The CEOs of the nation’s largest banks recapped their institutions’ efforts to support their customers and communities through the COVID-19 pandemic and its aftermath during a Senate Banking Committee oversight hearing. These efforts included approximately $93.8 billion in Paycheck Protection Program lending from the firms that participated in the program.
“The goal of all of us . . . was to get as much money into the hands of people who needed it, as quickly as possible,” said Citi CEO Jane Fraser. Among the challenges banks faced to roll out the massive government relief program, she added, were building out the digital platforms needed to facilitate applications for loans and forgiveness, and finding ways to distribute funds quickly and “doing so in a way that wasn’t allowing fraud into the system and was protecting the intent of [taxpayers’] money supporting those who need it most.”
Looking ahead to a potential future pandemic scenario, Fraser added that “it will be a worthwhile investment to make sure we do have a technology platform at the SBA or any of the other relevant institutions helping this to be able to disburse money as effectively as possible. There were many lessons learned . . . that need to be applied, and investments made in technology.”
As the COVID-19 pandemic winds down and federal foreclosure and eviction moratoriums prepare to expire, the CEOs emphasized their commitment to helping borrowers that are still facing financial hardships. “The good news is, the amount of deferrals is way down, and most of the clients have become current,” said Bank of America Chairman and CEO Brian Moynihan, adding that his bank would continue to help borrowers find loan modifications that meet their needs “irrespective of the deadline passing,” and that “taking someone through the foreclosure process is something we want to avoid at all costs.”
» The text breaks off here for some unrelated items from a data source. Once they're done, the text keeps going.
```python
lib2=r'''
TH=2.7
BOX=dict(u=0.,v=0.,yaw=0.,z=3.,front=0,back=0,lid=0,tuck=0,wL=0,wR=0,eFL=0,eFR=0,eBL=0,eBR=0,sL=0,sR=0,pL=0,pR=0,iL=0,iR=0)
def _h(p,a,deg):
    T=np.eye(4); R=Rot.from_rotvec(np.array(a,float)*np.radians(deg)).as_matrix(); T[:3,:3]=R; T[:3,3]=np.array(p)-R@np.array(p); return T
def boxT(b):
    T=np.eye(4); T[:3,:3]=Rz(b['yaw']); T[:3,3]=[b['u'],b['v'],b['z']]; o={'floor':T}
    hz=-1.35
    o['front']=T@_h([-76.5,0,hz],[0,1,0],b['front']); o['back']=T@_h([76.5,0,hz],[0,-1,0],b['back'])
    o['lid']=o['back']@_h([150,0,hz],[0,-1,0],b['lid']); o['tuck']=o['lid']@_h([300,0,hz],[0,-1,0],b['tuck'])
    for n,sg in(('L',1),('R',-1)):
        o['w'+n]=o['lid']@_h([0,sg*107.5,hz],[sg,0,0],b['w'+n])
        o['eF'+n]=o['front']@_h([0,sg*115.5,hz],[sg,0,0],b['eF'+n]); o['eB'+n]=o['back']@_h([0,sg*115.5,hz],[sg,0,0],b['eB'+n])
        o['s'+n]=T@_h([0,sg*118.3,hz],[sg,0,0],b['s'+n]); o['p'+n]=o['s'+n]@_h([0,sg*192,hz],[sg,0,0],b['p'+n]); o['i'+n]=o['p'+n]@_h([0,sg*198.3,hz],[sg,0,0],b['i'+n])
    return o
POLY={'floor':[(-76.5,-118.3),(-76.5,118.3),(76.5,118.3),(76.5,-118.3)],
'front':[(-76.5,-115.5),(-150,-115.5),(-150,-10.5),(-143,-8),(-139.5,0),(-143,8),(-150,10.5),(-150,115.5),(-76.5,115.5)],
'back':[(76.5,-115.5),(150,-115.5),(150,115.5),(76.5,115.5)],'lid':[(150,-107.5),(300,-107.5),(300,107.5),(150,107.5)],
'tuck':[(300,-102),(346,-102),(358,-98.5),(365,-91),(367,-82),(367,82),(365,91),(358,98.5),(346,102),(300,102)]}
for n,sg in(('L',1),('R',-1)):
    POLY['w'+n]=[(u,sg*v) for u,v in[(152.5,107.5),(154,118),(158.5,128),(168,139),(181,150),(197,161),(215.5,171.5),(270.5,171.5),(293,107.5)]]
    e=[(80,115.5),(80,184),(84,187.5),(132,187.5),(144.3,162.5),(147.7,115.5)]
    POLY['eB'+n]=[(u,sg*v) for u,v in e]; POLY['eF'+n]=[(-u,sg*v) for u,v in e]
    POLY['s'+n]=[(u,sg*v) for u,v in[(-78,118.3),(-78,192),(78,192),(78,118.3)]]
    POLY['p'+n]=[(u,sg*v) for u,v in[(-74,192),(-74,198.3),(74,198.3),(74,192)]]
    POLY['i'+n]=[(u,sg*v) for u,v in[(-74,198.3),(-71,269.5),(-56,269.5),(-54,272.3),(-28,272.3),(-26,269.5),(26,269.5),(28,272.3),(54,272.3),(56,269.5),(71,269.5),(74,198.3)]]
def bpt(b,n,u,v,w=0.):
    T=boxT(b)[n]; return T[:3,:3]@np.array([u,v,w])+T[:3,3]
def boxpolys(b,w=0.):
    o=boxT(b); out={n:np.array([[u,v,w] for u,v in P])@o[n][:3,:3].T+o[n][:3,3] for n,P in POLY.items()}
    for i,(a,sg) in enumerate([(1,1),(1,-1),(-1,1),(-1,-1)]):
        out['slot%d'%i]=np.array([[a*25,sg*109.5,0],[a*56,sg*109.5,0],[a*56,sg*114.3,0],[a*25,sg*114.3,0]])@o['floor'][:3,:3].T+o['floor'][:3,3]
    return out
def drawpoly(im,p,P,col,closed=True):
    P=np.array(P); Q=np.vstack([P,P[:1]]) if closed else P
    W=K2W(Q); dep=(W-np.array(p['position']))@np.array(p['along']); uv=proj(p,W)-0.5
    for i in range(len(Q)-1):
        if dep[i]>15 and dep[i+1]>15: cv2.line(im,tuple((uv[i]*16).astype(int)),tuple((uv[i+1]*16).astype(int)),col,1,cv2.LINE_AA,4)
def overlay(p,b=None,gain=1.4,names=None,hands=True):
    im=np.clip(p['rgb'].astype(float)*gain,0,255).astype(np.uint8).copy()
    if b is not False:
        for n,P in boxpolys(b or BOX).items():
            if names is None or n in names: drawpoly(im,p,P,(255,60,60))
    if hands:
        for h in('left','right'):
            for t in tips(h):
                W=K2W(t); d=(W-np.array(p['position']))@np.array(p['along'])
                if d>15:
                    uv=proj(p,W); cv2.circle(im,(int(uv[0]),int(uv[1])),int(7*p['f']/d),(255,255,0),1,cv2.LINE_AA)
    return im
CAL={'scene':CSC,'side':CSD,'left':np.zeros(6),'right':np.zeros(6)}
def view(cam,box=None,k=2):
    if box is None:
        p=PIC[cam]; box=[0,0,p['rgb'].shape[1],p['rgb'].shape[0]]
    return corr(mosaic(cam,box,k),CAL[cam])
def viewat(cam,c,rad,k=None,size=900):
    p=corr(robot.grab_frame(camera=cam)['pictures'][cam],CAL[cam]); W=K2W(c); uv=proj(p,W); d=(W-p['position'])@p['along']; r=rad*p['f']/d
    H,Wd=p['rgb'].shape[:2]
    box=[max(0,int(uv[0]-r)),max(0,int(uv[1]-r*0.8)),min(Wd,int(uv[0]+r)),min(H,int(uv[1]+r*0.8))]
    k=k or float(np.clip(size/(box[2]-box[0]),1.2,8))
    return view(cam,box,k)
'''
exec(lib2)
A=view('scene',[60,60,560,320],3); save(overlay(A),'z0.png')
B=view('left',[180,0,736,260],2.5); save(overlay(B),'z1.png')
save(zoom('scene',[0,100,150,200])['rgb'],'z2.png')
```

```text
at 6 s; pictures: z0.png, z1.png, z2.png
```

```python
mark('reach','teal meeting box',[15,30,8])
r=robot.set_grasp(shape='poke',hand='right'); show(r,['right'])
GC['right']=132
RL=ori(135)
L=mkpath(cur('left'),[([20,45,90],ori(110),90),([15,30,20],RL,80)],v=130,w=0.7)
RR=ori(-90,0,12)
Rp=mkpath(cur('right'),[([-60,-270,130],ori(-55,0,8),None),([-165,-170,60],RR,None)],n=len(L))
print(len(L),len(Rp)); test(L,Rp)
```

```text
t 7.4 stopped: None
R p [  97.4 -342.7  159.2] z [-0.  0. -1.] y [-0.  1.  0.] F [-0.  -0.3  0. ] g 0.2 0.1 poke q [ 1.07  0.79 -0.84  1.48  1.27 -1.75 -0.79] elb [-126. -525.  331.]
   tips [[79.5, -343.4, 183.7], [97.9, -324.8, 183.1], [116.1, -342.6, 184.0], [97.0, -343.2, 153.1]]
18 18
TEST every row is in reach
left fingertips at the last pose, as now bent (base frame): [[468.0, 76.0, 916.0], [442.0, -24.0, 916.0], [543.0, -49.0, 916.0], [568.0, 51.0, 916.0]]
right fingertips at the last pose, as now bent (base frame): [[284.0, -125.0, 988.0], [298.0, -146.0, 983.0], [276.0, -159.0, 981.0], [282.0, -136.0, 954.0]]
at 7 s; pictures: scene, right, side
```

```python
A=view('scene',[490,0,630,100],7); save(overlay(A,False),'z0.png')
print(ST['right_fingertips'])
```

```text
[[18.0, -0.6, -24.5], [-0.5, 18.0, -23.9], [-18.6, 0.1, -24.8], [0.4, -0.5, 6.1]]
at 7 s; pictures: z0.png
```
Turning to the issue of climate change, JPMorgan Chase Chairman and CEO Jamie Dimon emphasized the need for a “mature” discussion on climate policy and the transition to a low-carbon economy. “The conversation should be around ‘how are we going to accomplish this in the right way?’” Dimon told members of the Senate Banking Committee. “We can either accomplish reducing CO2 dramatically at no cost to having a healthy economy, [but]if we do it the wrong way . . . we can damage the economy.”
Dimon noted that “it’s not just about banks stopping financing” of certain energy-related businesses. He added that “we’re going to need oil and gas for a long time.” Added Bank of America’s Brian Moynihan: “I think what we’re all saying is, we’re here standing by to help our clients make the transition. That’s the value of these big banks.”
When asked whether the Securities and Exchange Commission should move to institute a standardized climate disclosure requirement, the CEOs cautioned that any such requirement should be carefully designed and applied consistently to companies across various industries. “We make a tremendous amount of disclosures already in ESG, so we’re not against it,” Dimon said. “But you’ve got to be very thoughtful about what it is, what you’re trying to accomplish, and [that]it’s not just done for banks, but . . . for other critical industries in the right way.”